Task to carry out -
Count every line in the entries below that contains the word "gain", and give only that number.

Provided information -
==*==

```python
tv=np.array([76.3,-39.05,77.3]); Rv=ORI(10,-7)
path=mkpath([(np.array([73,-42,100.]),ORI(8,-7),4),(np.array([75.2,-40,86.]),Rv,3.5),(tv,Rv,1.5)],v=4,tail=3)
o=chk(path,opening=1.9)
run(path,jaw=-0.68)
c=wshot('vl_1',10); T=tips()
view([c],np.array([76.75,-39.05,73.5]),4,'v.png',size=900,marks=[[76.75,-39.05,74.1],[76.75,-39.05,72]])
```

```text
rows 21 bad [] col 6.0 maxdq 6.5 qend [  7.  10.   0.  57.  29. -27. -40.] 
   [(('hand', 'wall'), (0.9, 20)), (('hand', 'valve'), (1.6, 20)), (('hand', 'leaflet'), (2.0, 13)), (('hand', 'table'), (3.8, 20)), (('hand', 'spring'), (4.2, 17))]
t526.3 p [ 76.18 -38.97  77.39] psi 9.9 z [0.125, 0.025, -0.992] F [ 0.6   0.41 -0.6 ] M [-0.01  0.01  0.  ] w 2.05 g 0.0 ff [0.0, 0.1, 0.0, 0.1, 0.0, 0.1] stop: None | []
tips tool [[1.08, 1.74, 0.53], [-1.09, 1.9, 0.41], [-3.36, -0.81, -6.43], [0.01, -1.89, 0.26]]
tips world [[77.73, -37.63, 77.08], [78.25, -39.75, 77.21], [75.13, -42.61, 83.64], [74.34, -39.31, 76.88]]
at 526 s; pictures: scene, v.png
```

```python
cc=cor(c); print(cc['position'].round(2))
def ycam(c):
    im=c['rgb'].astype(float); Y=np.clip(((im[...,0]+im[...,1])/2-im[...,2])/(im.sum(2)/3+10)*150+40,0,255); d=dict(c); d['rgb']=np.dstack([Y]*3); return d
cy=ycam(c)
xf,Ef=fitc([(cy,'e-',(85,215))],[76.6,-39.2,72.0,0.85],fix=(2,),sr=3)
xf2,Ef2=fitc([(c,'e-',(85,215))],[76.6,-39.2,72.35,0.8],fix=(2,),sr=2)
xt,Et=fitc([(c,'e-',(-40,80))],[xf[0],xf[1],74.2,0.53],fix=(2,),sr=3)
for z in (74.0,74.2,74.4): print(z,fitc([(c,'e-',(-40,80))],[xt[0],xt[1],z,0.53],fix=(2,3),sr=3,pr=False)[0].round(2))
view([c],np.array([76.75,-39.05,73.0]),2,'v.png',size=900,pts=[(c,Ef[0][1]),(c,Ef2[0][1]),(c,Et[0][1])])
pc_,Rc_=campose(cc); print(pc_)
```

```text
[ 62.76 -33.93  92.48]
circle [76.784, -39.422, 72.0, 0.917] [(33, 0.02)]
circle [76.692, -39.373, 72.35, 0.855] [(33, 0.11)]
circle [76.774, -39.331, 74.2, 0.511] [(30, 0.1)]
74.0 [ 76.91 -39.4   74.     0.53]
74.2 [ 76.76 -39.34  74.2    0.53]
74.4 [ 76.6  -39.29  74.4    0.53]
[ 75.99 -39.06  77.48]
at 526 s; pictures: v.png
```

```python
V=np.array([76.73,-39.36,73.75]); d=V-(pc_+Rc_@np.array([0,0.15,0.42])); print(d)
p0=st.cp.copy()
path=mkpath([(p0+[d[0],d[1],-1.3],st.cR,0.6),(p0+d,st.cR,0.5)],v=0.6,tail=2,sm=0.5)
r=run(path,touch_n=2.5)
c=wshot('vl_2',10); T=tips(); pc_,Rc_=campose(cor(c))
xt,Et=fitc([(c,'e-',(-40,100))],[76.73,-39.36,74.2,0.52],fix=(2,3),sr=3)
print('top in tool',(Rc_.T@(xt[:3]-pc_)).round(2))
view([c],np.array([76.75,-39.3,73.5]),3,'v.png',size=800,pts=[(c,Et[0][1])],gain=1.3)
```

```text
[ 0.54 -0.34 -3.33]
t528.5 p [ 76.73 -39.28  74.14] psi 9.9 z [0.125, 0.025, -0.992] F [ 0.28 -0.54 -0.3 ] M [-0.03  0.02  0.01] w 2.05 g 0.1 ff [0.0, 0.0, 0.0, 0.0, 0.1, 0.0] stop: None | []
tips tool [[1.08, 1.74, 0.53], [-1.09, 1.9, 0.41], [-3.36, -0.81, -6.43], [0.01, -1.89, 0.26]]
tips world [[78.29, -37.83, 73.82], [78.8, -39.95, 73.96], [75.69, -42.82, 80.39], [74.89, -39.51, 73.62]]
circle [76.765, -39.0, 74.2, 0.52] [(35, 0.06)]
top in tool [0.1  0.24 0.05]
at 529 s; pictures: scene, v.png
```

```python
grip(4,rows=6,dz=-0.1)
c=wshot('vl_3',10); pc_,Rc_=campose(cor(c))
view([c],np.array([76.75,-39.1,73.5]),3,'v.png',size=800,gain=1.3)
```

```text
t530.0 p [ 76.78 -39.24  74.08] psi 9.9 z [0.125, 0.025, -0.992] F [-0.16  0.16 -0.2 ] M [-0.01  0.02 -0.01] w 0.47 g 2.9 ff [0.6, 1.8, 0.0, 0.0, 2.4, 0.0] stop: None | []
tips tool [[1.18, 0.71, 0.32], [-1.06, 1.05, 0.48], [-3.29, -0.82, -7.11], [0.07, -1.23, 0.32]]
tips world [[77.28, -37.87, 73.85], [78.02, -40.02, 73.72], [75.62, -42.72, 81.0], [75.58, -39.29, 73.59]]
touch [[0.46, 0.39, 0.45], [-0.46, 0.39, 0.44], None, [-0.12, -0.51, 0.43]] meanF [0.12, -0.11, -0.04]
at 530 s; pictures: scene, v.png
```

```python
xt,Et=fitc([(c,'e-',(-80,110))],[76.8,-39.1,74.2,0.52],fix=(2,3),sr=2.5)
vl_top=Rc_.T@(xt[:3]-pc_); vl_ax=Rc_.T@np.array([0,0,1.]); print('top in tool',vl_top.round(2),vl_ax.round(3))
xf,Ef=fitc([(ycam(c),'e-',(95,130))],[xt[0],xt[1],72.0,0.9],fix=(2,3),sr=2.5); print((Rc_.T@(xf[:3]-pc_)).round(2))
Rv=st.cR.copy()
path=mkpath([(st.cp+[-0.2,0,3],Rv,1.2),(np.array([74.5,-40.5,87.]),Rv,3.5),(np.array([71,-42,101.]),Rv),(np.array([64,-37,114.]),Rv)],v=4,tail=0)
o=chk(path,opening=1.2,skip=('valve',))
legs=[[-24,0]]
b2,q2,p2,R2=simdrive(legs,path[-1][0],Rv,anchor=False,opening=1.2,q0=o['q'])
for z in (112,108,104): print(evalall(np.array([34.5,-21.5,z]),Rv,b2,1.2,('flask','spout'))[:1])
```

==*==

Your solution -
2